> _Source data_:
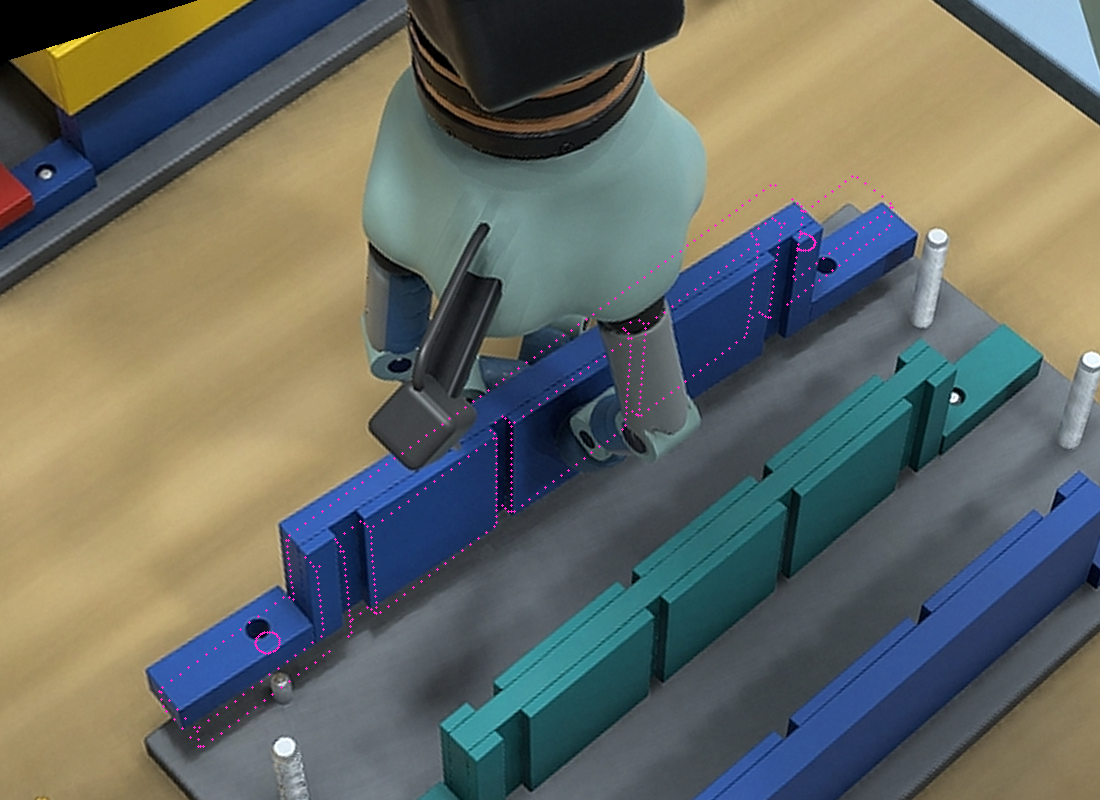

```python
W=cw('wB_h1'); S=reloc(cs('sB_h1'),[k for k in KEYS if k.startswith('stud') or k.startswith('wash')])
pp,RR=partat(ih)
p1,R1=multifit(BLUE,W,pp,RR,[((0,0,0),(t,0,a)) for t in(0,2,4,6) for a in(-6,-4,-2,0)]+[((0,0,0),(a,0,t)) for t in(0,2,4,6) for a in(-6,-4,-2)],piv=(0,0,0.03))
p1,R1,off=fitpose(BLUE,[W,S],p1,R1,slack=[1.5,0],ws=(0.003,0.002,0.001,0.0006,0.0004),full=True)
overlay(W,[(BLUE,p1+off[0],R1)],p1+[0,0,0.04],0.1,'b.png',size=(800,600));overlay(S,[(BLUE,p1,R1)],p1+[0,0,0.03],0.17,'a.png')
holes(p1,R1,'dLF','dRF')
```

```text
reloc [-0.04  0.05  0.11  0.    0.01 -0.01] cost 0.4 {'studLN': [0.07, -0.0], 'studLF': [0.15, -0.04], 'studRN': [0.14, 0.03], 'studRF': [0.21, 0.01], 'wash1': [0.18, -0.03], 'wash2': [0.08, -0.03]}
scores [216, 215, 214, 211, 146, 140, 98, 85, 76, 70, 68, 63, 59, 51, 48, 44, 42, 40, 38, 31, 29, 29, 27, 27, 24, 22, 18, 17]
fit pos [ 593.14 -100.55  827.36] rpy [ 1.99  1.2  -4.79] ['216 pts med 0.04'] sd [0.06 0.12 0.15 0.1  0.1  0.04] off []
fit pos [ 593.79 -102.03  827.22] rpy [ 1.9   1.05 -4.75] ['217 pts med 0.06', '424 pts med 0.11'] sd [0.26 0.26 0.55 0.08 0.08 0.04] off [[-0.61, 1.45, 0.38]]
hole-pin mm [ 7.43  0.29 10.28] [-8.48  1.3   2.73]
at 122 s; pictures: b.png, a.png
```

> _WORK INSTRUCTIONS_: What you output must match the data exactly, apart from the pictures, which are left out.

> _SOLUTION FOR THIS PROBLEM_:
```python
W=cw('wB_h1'); S=reloc(cs('sB_h1'),[k for k in KEYS if k.startswith('stud') or k.startswith('wash')])
pp,RR=partat(ih)
p1,R1=multifit(BLUE,W,pp,RR,[((0,0,0),(t,0,a)) for t in(0,2,4,6) for a in(-6,-4,-2,0)]+[((0,0,0),(a,0,t)) for t in(0,2,4,6) for a in(-6,-4,-2)],piv=(0,0,0.03))
p1,R1,off=fitpose(BLUE,[W,S],p1,R1,slack=[1.5,0],ws=(0.003,0.002,0.001,0.0006,0.0004),full=True)
overlay(W,[(BLUE,p1+off[0],R1)],p1+[0,0,0.04],0.1,'b.png',size=(800,600));overlay(S,[(BLUE,p1,R1)],p1+[0,0,0.03],0.17,'a.png')
holes(p1,R1,'dLF','dRF')
```

```text
reloc [-0.04  0.05  0.11  0.    0.01 -0.01] cost 0.4 {'studLN': [0.07, -0.0], 'studLF': [0.15, -0.04], 'studRN': [0.14, 0.03], 'studRF': [0.21, 0.01], 'wash1': [0.18, -0.03], 'wash2': [0.08, -0.03]}
scores [216, 215, 214, 211, 146, 140, 98, 85, 76, 70, 68, 63, 59, 51, 48, 44, 42, 40, 38, 31, 29, 29, 27, 27, 24, 22, 18, 17]
fit pos [ 593.14 -100.55  827.36] rpy [ 1.99  1.2  -4.79] ['216 pts med 0.04'] sd [0.06 0.12 0.15 0.1  0.1  0.04] off []
fit pos [ 593.79 -102.03  827.22] rpy [ 1.9   1.05 -4.75] ['217 pts med 0.06', '424 pts med 0.11'] sd [0.26 0.26 0.55 0.08 0.08 0.04] off [[-0.61, 1.45, 0.38]]
hole-pin mm [ 7.43  0.29 10.28] [-8.48  1.3   2.73]
at 122 s; pictures: b.png, a.png
```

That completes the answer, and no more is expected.